Marilyn took Jack’s place on the bench. As soon as Jack had disappeared down the steps to the lower deck, she spoke. “So I heard that you two are married, right? Did you have any idea that he would be coming along?”
“Technically yes, but we’re actually separated. In the process of getting divorced. We…Jack’s at California U and I’m at Santa Clarita.”
“I had no idea. I hope it won’t be awkward.”
“No, of course not. We’ve worked together before. We get along just fine.” Olivia gave Marilyn what she hoped was a reassuring smile.
“That’s very professional of you,” Marilyn said. “I could never do it. Married seventeen years. Roger is a stay-at-home dad. Fortunately for me because two of our boys are teenagers now. You know how that is.”
“Not really,” Olivia said. She felt the nausea returning. Was it the thought of teenage children that she didn’t have and never would have? The idea of being a stay-at-home parent which she wasn’t and never would be? Or was it simply the boat rocking a little more than usual?
“No children?”
Olivia stood up and raced for the side of the ship. No one had asked her that question for years. If she hadn’t run smack-dab into Jack on his way back she would have made it. Instead she threw up all over his shoes.
“Oh God, I’m sorry,” she said, a hot flush covering her cheeks.
He put his hands on her shoulders. “What happened? I thought you were okay.”
Somebody mentioned children.
“I don’t know. Maybe you’re right. I do have a weak stomach. How much longer before we dock?”
Jack glanced toward the horizon, thinking he might catch a glimpse of the craggy outline of Hermapolis.
“That’s strange,” he muttered as he walked over to the railing.

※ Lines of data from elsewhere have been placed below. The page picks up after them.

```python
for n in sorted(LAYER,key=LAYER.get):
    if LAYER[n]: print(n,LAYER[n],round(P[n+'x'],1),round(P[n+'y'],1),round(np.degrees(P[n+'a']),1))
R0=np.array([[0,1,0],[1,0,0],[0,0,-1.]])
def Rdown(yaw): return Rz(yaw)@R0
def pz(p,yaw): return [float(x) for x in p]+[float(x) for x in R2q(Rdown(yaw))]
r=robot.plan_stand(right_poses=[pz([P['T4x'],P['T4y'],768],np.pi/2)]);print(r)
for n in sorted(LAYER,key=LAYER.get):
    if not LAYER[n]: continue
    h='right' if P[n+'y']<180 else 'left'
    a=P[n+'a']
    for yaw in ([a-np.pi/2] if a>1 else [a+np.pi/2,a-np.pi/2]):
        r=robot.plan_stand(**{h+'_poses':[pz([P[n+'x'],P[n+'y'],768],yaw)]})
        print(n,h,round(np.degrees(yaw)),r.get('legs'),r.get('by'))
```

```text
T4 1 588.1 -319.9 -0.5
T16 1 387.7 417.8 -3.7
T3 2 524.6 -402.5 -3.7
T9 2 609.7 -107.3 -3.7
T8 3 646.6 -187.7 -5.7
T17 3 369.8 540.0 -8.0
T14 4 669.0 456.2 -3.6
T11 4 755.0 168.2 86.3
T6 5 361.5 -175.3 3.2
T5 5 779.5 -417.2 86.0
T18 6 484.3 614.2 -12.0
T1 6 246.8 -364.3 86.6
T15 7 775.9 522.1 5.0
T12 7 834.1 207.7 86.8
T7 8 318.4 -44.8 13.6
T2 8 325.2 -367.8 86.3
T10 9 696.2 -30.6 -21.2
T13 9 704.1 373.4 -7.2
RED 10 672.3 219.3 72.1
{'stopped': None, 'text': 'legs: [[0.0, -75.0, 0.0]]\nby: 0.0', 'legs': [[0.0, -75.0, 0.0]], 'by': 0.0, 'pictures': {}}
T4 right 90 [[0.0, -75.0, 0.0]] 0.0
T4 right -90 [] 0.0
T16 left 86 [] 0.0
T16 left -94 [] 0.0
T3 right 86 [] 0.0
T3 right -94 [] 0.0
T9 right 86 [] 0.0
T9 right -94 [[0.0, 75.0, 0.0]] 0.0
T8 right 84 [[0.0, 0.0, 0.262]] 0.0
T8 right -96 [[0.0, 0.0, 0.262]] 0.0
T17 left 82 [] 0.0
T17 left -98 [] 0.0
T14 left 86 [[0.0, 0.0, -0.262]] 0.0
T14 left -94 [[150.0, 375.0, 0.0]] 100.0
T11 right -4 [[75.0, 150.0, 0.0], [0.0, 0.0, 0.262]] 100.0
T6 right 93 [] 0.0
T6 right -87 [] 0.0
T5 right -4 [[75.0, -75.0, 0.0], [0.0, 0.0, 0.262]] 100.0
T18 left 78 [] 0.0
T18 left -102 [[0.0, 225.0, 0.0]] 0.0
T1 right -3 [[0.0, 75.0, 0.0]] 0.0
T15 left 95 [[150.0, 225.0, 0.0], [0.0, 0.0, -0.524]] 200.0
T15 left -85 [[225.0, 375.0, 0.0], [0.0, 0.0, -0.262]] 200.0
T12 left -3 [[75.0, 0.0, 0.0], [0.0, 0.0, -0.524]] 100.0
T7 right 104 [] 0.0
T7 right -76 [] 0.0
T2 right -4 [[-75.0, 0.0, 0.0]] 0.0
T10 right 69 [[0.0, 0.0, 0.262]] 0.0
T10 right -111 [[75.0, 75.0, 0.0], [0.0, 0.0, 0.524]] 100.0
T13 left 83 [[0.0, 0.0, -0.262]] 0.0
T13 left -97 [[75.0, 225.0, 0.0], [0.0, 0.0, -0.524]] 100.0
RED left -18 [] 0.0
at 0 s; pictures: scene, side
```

Olivia followed him. “What is?”
Thank God she was feeling better. He couldn’t stand to see her suffer. It reminded him of the last year they’d been together. She’d tried to bottle up her feelings. But he knew what she was going through. The wall she’d put up between them didn’t make it any easier to help her get through it. She always masked her pain so no one would feel sorry for her. Especially him.
He’d tried to help her. But she had turned her back on him. Finally he gave up and took the job at Cal. He still wondered if he’d done the right thing. If he maybe should have tried harder to make their marriage work. He was determined he was going to give it his best shot this summer. If it didn’t work for them here on this beautiful island, there was no hope.